Phillip Atiba Goff, a UCLA psychology professor and president of the Center for Policing Equity, does believe Ferguson has brought us into a different moment, "but with a small window."

"While I think there will be a push for stronger accountability and data collection that comes from this, I worry that we will repeat the amnesia that followed Los Angeles, Newark, Watts, and so many other urban centers for the past 50-plus years," Goff said in an email.

"Whatever the immediate good that may come in the wake of the events of Ferguson," he said, "we fail to honor the legacy of Mr. Brown if our collective attention to these issues and collective memory lasts no longer than the month or two after peace returns to the streets of his hometown."

Hazar Khidir, a Harvard medical student who traveled to Ferguson with friends to support local community activists, suggested strict policies to regulate police conduct. The current protests, she said, "represent an opportunity to highlight a problem and bring about institutional change that saves other young black men from dying."

There are a few glimmers of institutional change.

Those concerned that Brown's death might not be fairly investigated took note of the high-profile appearance of Eric Holder, America's first black attorney general, in Ferguson to meet with locals and discuss the federal probe he ordered. At least three police officers in the Ferguson area have been suspended for behavior that came to light due to newly heightened scrutiny of police. The White House is reviewing policies that have supplied police departments with military hardware, an issue that received much scrutiny in Ferguson.

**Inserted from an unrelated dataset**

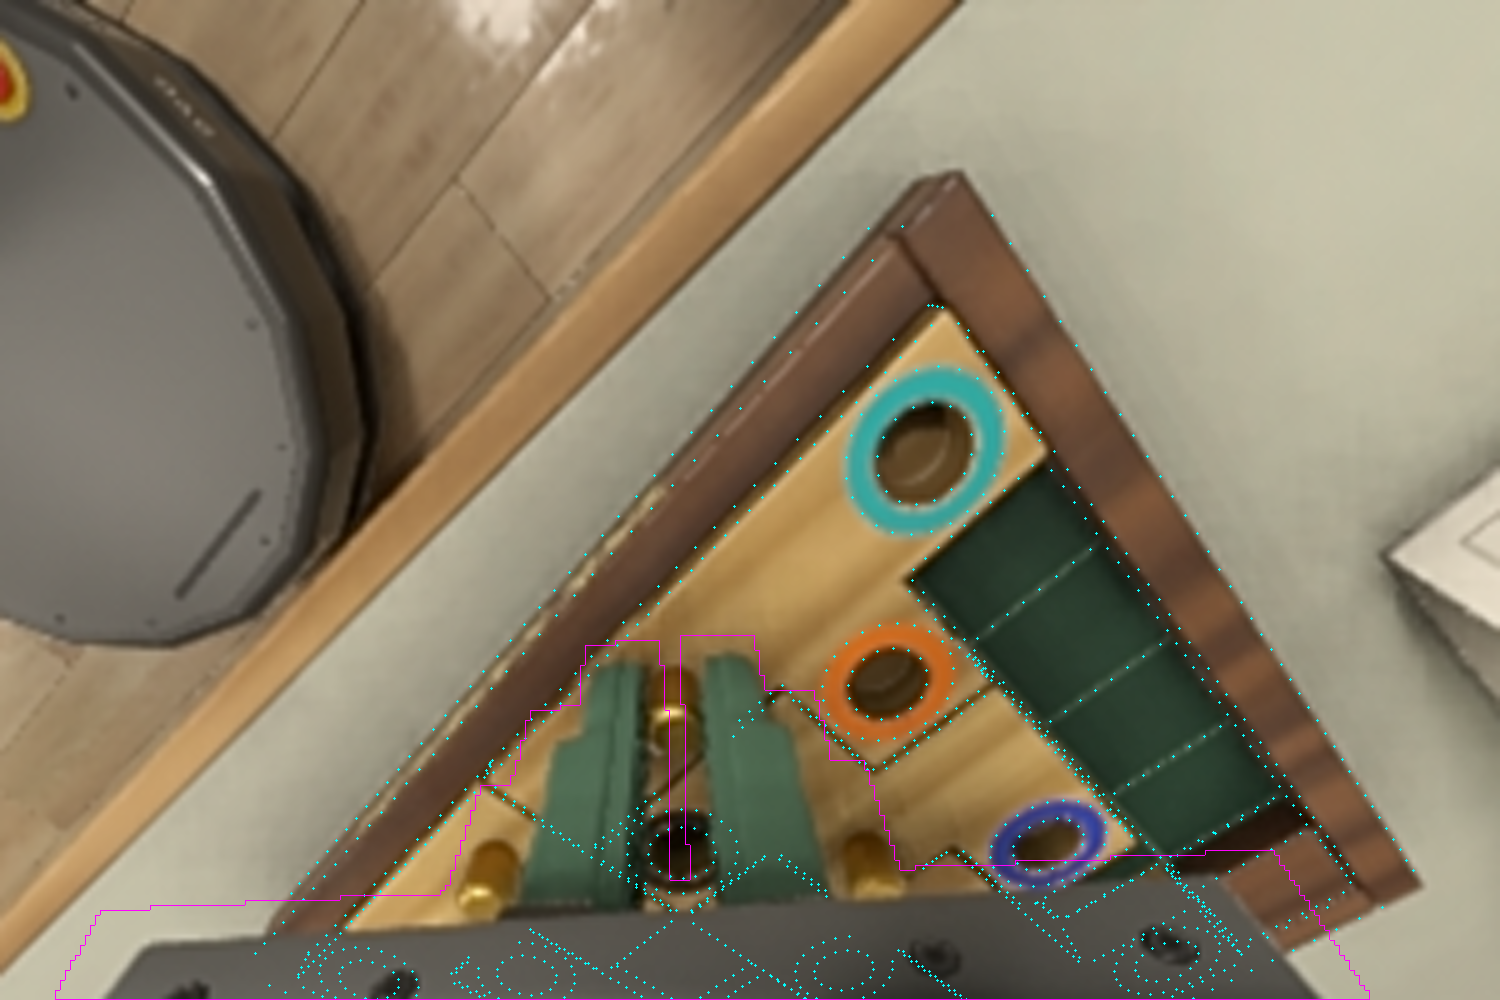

"I trust that what's happening in the street-level conflicts and clashes in Ferguson are the birthing pains of a new American social order," Sam Fulwood III wrote for the Center for American Progress.

"I truly believe," he wrote, "something revolutionary is occurring there that signals a pivot point for American society."

America likes to measure progress, to count it. When it comes to the killing of unarmed black males, progress will be found in the uncounted:

The young man who doesn't run from police.

The officer who doesn't pull the trigger.

The ritual that doesn't get repeated.